- People's Liberation Army Flag of the People's Republic of China
- Active: 1949–2017
- Country: China
- Type: Group Army
- Size: Field Army
- Part of: Beijing Military Region
- Garrison/HQ: Shijiazhuang, Hebei
- Nickname: Unit No. 66267
- Engagements: World War II Chinese Civil War Korean War Vietnam War Sino-Vietnamese War

= 27th Group Army =

Former Chinese military unit (1949–2017)

The 27th Group Army was a military formation of the People's Republic of China's People's Liberation Army and one of three active group armies belonging to the Beijing Military Region between 1949 and 2017. It was based in Shijiazhuang, Hebei. By 2013, the army included the 80th, 82nd, 188th, and 235th Mechanized Infantry Brigades, and the 7th Armored Brigade, plus the 12th Artillery and an AAA brigade.

== Chinese Civil War ==
The 27th Group Army traces its lineage to World War II as part of the 8th Route Army. Sometime following the end of the war the unit was reassigned, redesignated and reorganized as the 9th Column of the Eastern China Field Army. It was initially organized with the 5th and 6th Division and the 3rd Reserve Brigade. The unit was reorganized in March 1947 with the 25th, 26th and 27th Division. Following its reorganization the unit participated in the Shandong campaign. The unit also took part in the Battle of Wei County, where the 29th Regiment, 25th Division earned the title "Wei County Regiment" for the unit's gallant service. In September 1948, the unit took part in the battle for Jinan. The 9th Column then participated in the battle of Huaihai where it confronted and destroyed the KMT Huang Bo Tao Army Group.

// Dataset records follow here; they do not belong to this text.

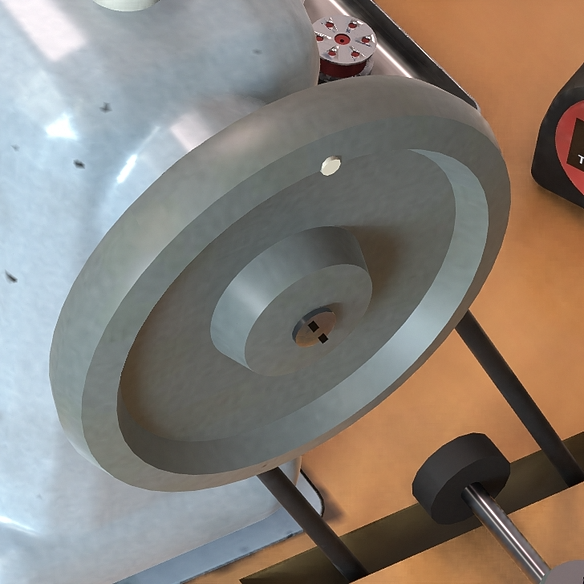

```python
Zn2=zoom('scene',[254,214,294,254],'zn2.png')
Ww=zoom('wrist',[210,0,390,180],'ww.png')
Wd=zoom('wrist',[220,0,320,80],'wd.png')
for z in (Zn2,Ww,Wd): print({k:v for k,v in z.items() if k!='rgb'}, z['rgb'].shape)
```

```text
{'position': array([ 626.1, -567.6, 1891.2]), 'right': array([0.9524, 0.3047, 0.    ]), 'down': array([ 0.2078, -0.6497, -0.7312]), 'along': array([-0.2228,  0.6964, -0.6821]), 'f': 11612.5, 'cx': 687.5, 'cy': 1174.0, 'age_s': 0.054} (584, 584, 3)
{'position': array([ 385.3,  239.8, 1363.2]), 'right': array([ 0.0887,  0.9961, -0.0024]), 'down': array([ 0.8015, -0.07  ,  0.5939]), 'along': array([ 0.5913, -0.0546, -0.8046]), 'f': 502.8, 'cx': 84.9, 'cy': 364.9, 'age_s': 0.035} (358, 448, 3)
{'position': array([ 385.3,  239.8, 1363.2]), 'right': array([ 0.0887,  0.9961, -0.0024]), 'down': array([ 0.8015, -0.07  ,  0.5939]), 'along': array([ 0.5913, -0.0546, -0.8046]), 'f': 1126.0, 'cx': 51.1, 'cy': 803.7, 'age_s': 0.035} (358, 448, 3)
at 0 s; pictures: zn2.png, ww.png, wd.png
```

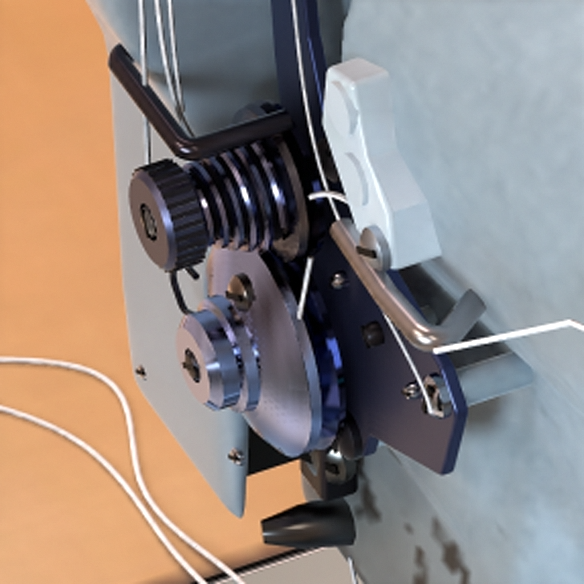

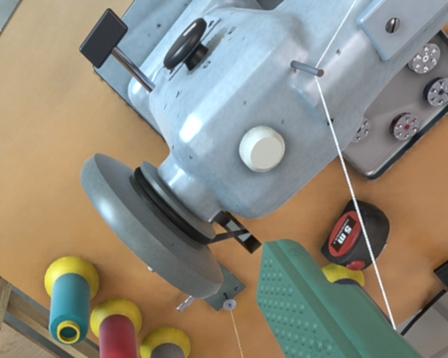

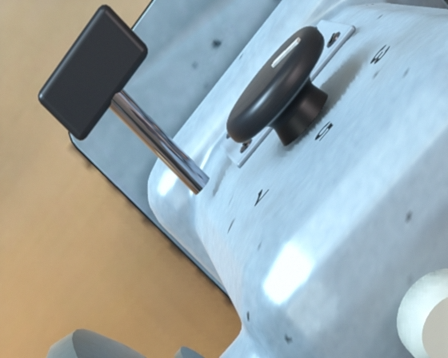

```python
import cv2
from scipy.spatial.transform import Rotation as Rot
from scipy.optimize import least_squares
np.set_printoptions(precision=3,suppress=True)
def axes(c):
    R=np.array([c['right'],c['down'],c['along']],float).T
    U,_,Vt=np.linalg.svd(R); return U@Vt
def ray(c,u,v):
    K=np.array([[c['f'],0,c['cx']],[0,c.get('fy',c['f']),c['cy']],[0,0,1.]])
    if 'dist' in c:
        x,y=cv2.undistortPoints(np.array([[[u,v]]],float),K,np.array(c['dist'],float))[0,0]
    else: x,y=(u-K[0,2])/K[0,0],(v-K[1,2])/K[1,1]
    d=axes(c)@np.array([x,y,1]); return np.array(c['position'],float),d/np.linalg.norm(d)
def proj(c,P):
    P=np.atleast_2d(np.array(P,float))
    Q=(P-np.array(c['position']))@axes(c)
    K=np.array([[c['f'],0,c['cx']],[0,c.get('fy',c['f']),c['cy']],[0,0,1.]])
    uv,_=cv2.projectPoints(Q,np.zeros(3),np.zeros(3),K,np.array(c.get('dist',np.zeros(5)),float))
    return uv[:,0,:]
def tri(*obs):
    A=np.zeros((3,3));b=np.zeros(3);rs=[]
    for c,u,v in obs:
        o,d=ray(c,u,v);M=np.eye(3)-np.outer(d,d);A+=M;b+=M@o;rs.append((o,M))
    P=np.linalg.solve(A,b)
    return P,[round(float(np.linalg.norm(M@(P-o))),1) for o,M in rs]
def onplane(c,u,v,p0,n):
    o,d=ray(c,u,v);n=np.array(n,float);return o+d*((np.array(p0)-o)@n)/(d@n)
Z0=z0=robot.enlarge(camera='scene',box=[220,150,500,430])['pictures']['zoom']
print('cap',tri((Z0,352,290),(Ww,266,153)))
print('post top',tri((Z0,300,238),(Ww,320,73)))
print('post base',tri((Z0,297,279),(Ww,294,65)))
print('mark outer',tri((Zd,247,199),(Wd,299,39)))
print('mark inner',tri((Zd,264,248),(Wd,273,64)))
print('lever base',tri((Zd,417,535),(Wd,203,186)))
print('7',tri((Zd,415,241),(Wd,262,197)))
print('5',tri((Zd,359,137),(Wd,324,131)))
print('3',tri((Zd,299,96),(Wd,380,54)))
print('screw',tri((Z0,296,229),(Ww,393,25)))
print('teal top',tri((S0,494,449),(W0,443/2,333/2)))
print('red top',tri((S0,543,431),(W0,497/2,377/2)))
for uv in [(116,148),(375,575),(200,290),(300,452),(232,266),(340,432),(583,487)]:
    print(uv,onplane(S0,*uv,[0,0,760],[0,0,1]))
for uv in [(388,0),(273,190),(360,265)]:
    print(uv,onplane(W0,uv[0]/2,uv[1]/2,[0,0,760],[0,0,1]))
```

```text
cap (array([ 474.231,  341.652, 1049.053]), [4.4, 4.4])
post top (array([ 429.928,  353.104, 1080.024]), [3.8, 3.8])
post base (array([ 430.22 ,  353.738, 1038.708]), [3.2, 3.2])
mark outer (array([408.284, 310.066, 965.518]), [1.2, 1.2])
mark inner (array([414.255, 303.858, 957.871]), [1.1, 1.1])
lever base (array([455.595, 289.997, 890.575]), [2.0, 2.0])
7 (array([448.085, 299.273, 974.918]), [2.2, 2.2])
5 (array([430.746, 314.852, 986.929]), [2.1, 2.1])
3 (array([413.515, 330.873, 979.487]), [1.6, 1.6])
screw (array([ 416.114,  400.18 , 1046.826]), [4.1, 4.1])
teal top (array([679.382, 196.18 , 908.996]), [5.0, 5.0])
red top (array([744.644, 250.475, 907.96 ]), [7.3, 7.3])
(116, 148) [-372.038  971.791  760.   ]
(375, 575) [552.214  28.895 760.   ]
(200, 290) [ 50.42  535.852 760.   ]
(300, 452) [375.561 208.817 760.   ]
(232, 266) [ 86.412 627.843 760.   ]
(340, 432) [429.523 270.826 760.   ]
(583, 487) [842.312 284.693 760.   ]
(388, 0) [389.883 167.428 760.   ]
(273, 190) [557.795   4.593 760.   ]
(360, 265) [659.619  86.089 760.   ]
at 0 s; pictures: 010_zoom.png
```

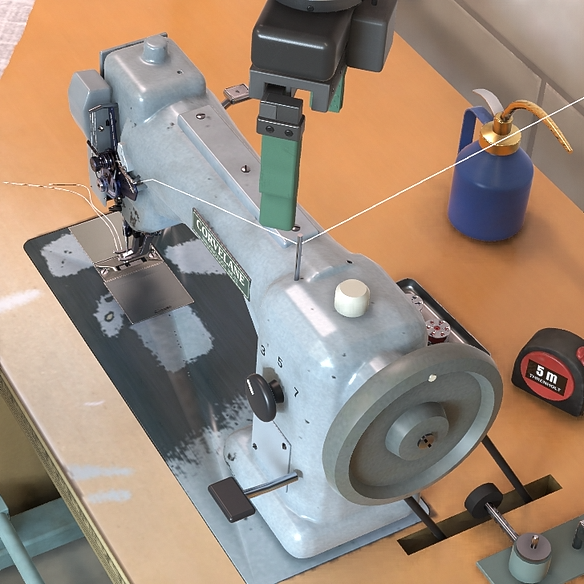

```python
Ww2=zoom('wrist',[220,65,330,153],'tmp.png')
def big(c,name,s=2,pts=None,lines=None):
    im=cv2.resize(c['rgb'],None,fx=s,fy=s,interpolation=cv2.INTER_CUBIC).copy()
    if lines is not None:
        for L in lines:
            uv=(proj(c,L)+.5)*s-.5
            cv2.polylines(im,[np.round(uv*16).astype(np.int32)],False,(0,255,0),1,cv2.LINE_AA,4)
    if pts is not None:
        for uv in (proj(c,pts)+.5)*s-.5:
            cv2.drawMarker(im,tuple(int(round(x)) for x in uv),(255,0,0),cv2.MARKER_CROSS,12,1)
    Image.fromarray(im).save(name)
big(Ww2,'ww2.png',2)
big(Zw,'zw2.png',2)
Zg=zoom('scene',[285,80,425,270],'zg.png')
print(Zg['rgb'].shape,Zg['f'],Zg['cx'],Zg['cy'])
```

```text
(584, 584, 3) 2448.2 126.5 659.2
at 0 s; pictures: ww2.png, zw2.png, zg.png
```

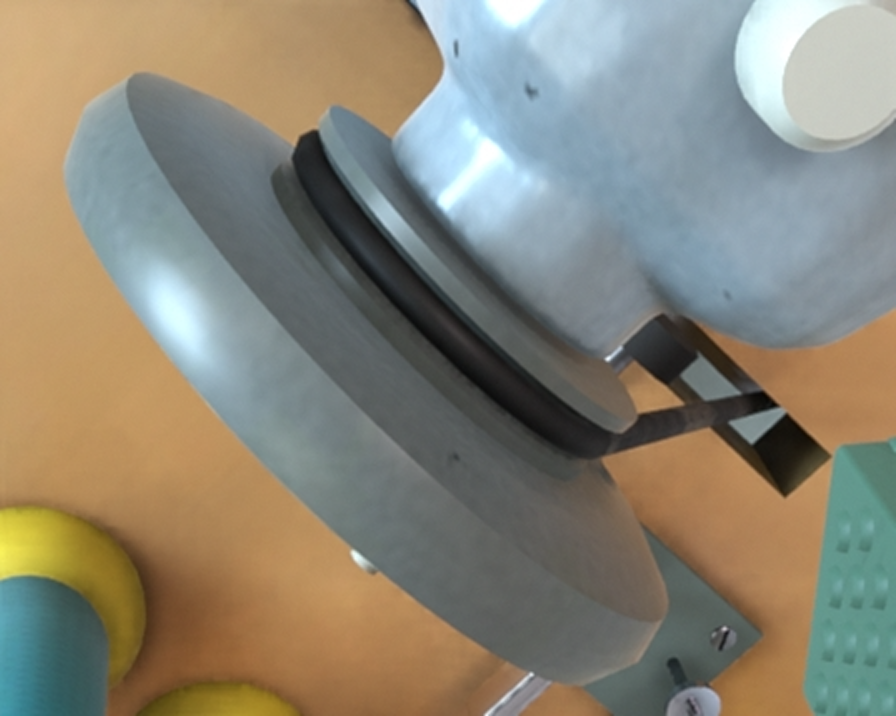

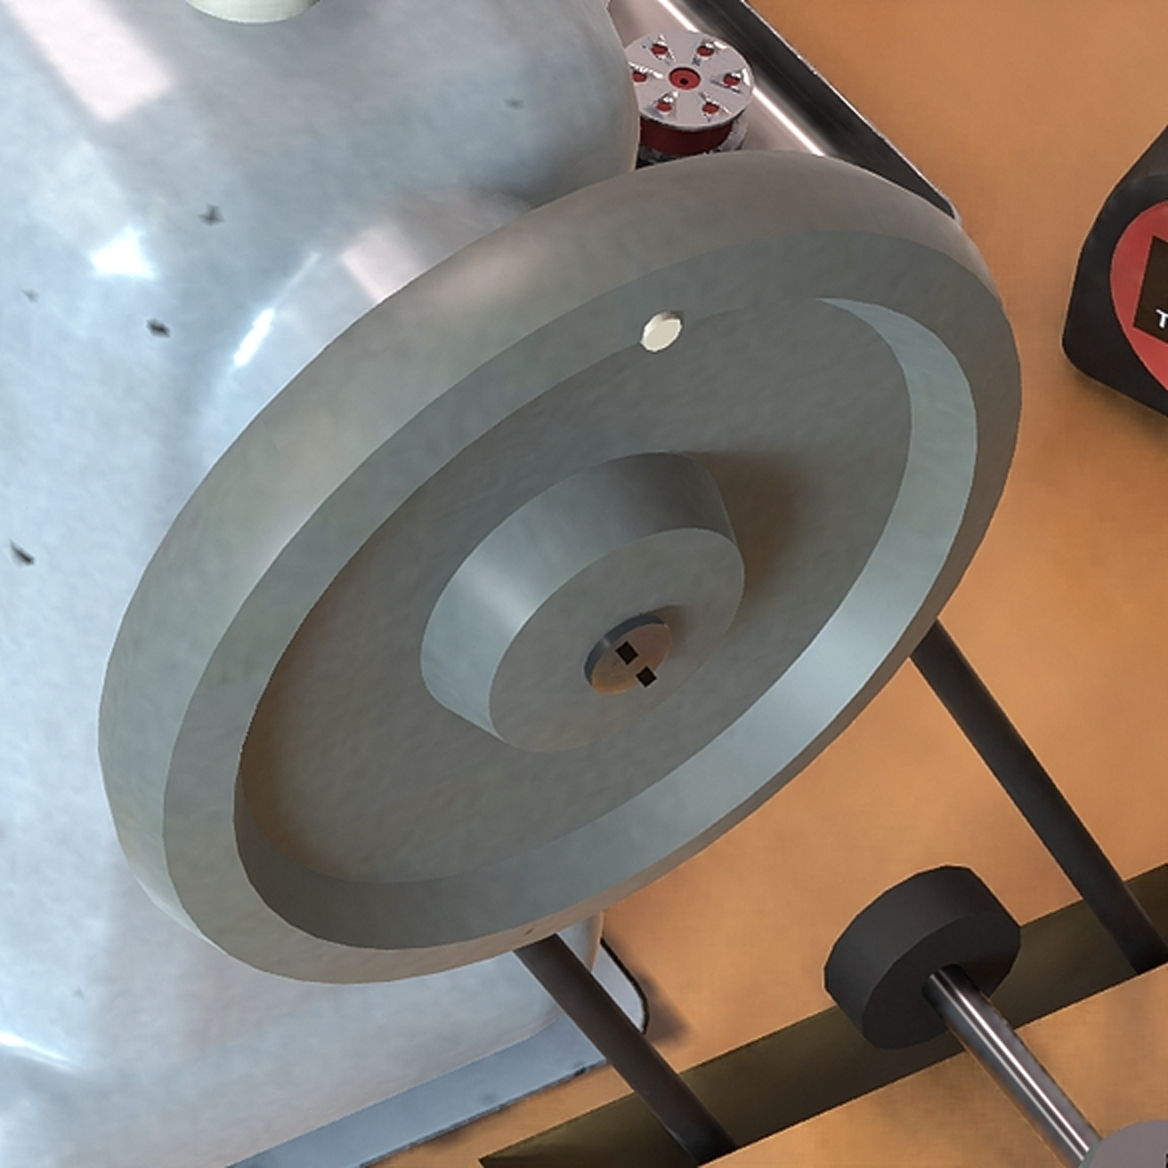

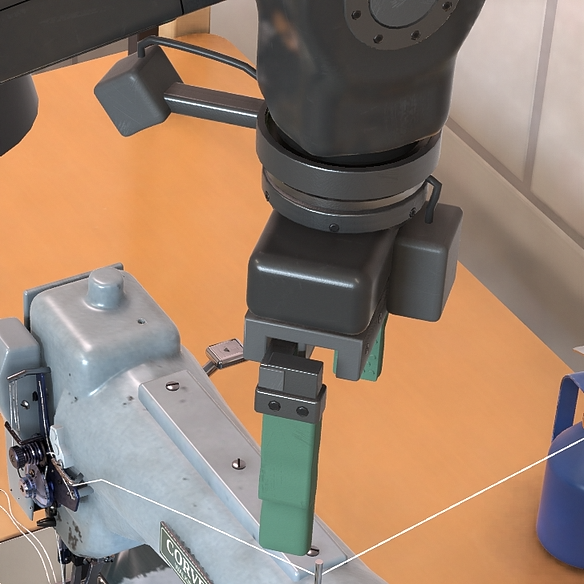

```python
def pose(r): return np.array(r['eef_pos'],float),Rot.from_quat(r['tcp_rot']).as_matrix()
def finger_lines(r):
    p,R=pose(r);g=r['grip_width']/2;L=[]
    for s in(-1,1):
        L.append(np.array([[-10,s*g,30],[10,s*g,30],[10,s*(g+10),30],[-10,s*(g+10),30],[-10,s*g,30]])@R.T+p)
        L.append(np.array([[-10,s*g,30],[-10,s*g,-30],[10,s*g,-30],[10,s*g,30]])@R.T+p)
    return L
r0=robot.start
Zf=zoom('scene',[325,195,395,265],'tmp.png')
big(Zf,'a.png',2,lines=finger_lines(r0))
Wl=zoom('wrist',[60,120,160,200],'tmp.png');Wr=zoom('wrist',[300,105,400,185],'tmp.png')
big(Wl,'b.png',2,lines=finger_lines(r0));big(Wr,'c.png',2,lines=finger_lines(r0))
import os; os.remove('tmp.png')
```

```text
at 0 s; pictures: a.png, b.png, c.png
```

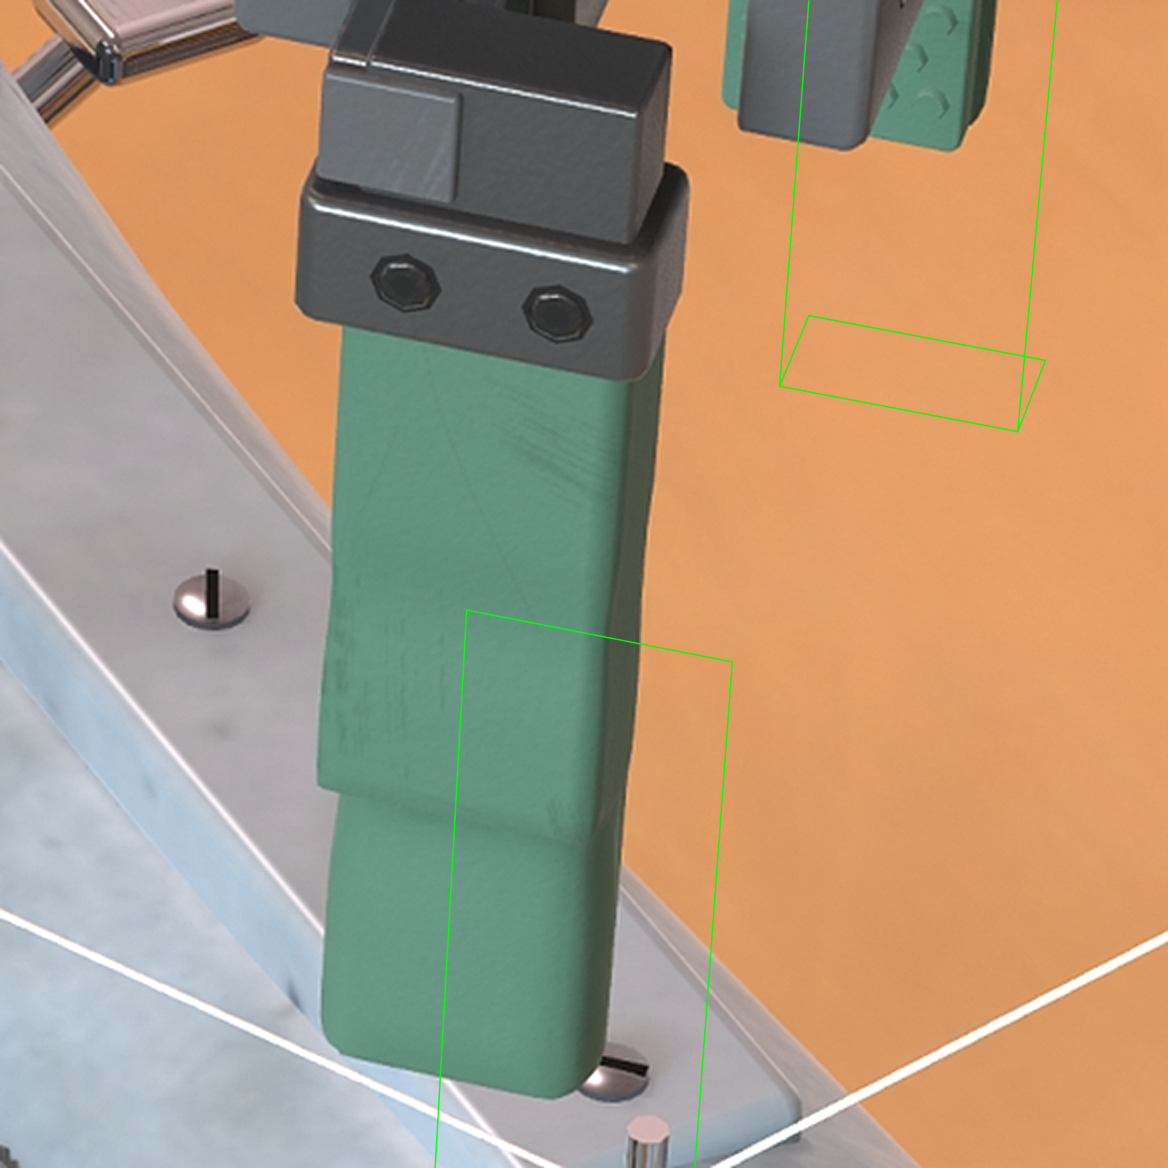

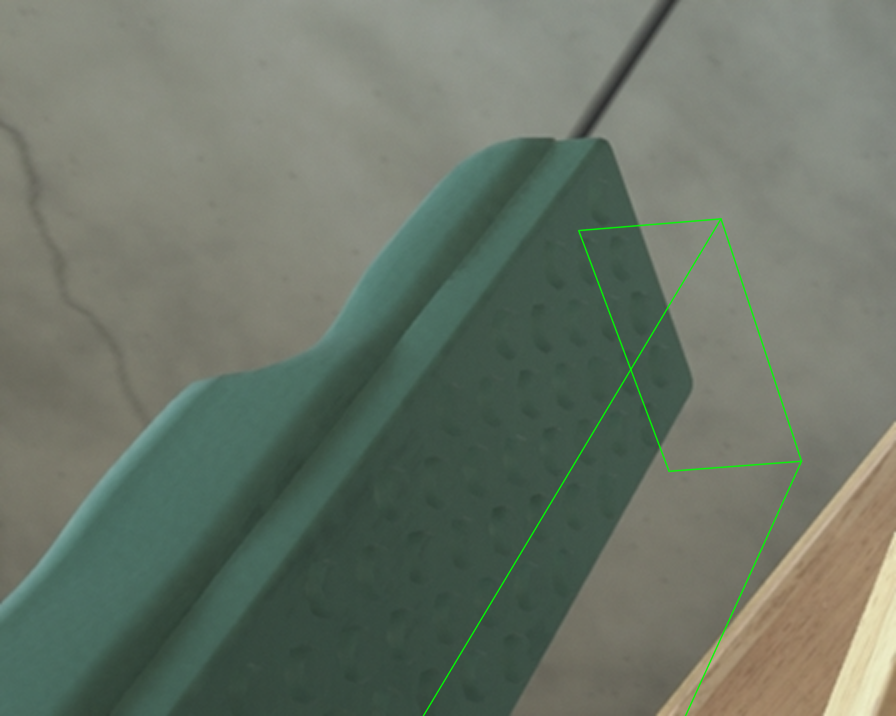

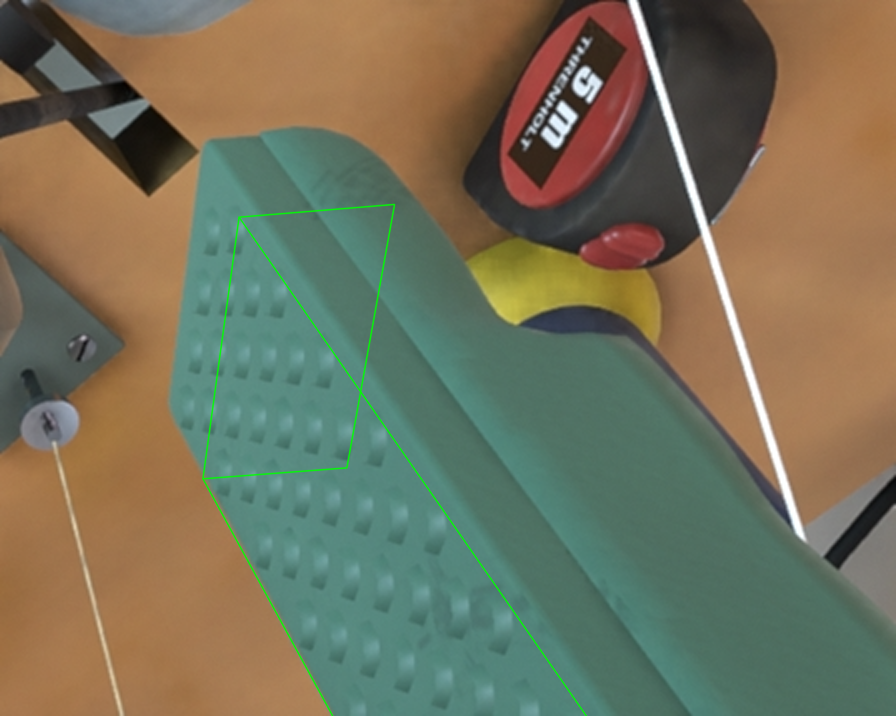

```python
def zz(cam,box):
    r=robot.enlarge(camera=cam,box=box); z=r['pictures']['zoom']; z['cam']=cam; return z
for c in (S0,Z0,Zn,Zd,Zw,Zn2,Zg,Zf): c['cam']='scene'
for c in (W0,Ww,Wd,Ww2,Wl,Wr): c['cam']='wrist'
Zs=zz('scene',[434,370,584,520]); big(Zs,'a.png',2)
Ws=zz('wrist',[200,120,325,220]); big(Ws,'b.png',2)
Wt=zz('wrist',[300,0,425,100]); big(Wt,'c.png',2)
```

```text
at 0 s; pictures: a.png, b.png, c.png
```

In February 1949, the unit was redesignated and reorganized as the 27th Army. In 1949, the 27th Army was composed of the 79th, 80th, and 81st Divisions. It took part in the assault on Shanghai.

==Korean War==
The 27th Army was part of the first contingent of Chinese forces to be deployed to Korea in October 1950 to fight against United Nations forces. It consisted of the 79th, 80th, 81st and 94th Divisions, though the 94th Division was attached to the 27th Army from its parent unit, the 30th Army. During the war, the 27th Army was commanded by Lieutenant General Nie Fengzhi. In 1950, the 27th and its officers were considered some of the very best within the PLA. During the war, roughly 80 percent of two "Hero Regiments" of the 27th were lost to disease. The 27th returned to China in 1952.

== Tiananmen Square ==

In June 1989, the 27th Group Army actively participated in suppressing the student demonstrations in Tiananmen Square and imposing martial law on Beijing. A declassified cable from the U.S. embassy in Beijing states that an unnamed Western military attaché alleged the 27th "was responsible for most of the death and destruction at Tiananmen Square on June 3." The same cable notes that the 27th was commanded by the nephew of CMC Vice-chairman Yang Shangkun, a known hardliner. The cable accused the 27th of killing "soldiers from other units run over by the 27th APCs and tanks" in addition to taking up position on a highway overpass and "poised for attack by other PLA units." Then-Secretary of State James Baker's morning summary for June 6 stated that China was seeing a "descent into chaos" as "according to press reports, elements of the 38th Army clashed with the 27th Army, which is being blamed for the worst atrocities against civilians during Saturday night's attack on Tiananmen Square" while "troops still entering Beijing are arriving without authorization and are intent upon attacking the 27th Army." The Secretary's morning report the following day refuted the previous day's reports of clashes between army units as "available evidence suggests that few — if any — significant engagements have occurred." The report stated that "some leaders may have envisioned an outcome that would blame most of the atrocities on the 27th Army, relieve its top commanders, and remove senior officials who ordered armed action against civilians." That same day an embassy cable alleged that, as the 27th was withdrawing from Beijing as part of a troop rotation, its soldiers had sealed off the Jianguomenwai diplomatic compound and fired above the rooftops of the apartments apparently in an attempt to flush out a sniper. The shooting damaged many buildings, including apartments housing foreign diplomatic officials. The cable states that an unnamed journalist explained that the withdrawal of the "much-hated" 27th and replacement its with the 20th Group Army was "intended to improve relations between the military and the residents of the city," though the cable states that this explanation is unconfirmed.